For briefs that carry creative intent no catalog theme can satisfy, Hallmark switches to its 'Custom' mode. This mode designs a page from scratch, generating a made-to-measure palette, type system, and layout without any template underneath. The same 57 slop-test gates still apply, ensuring that even fully custom output avoids the usual AI design anti-patterns.

The custom mode remains a quiet branch, meaning vanilla briefs never stumble into it. But when a user needs something genuinely outside the 20 themes, Hallmark delivers a bespoke layout that carries no trace of template DNA. Examples on the live demo site include a sleeper-train ticket page for The Cascadia Nightjar and a repair-cafe broadsheet for The Mend Assembly, both of which look like they were designed by a print studio rather than generated by an AI skill.

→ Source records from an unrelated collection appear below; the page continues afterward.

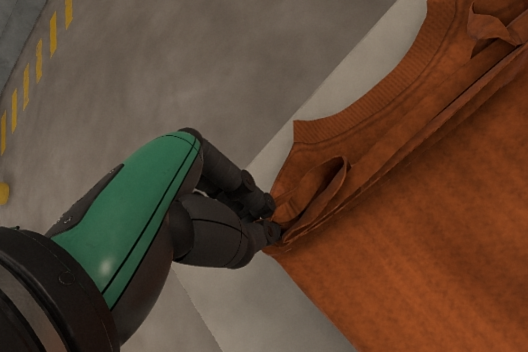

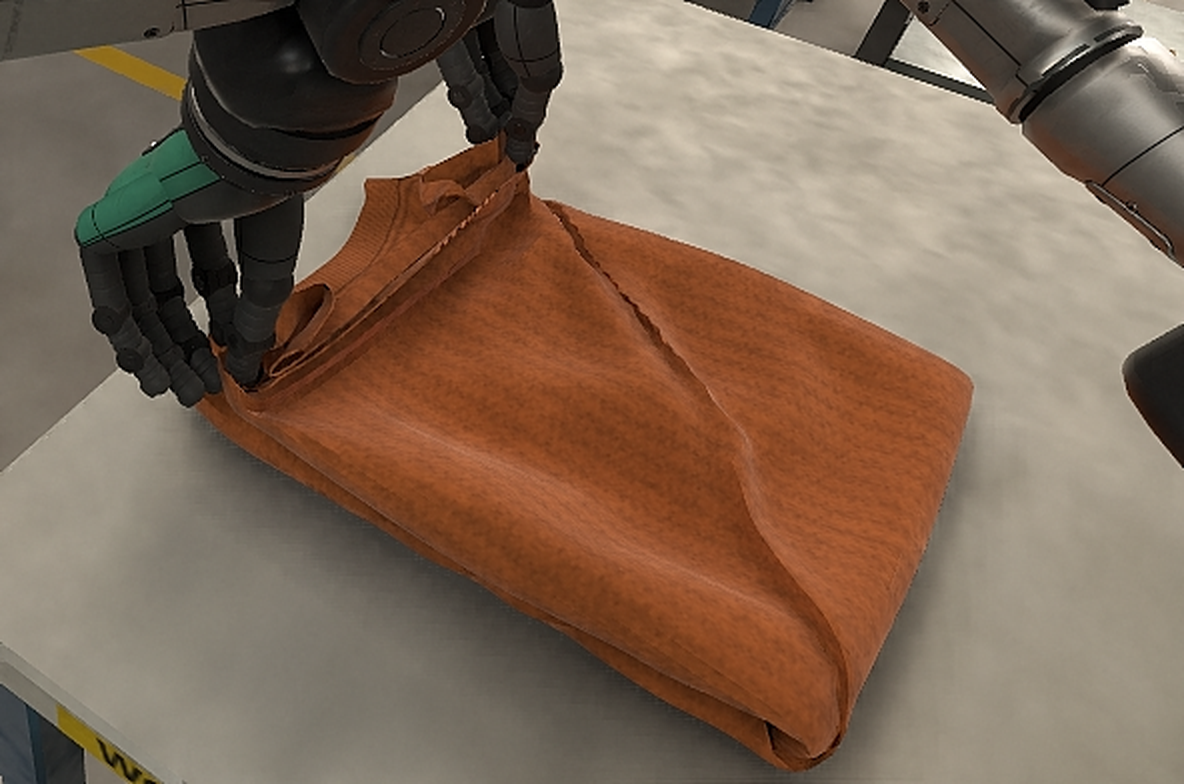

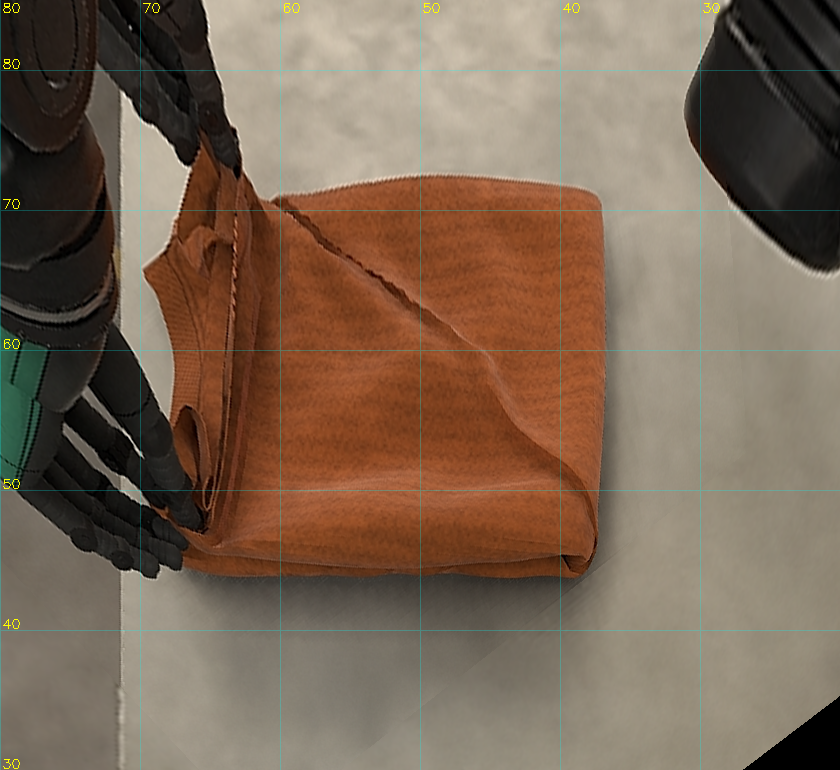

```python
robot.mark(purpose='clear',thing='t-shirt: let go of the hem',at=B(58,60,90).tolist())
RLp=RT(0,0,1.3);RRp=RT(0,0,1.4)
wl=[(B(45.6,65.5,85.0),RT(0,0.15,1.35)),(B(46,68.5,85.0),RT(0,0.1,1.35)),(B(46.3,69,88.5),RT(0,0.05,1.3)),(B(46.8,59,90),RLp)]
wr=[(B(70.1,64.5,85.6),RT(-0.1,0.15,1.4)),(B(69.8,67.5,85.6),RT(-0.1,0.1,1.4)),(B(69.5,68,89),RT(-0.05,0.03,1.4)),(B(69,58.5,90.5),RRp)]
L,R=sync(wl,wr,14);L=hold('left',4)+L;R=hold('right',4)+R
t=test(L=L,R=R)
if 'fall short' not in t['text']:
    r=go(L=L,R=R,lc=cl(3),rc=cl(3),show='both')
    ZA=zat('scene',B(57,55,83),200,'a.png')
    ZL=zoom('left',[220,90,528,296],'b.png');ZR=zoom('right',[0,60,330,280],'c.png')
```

Each generated page is self-contained HTML and CSS, stamped with its macrostructure in a CSS comment. Users can press the 'T' key to cycle through themes in real time, or press 'R' for a random theme shuffle, making the exploration of different design directions a live, interactive process rather than a command-line round trip.

Who This Is For

Hallmark is for anyone building interfaces with AI coding assistants who has looked at the output and thought, 'this looks like AI made it.' Solo founders shipping landing pages, designers using AI assistants as productivity multipliers, and teams that need consistent but non-repetitive UI generation will find immediate value. The MIT license means it can be forked, modified, and embedded in commercial workflows without restrictions.

For founders running AI-assisted development pipelines, Hallmark solves a problem that has quietly been eroding user trust: when every AI-generated site starts to look the same, users learn to spot the pattern and discount the product. Hallmark is an early attempt to give AI coding agents a design conscience, and based on the 12,700-plus stars and the intensity of the community response, it is filling a need that the developer community has felt acutely but could not articulate until now.

The project is live at usehallmark.com and the repository is at github.com/Nutlope/hallmark.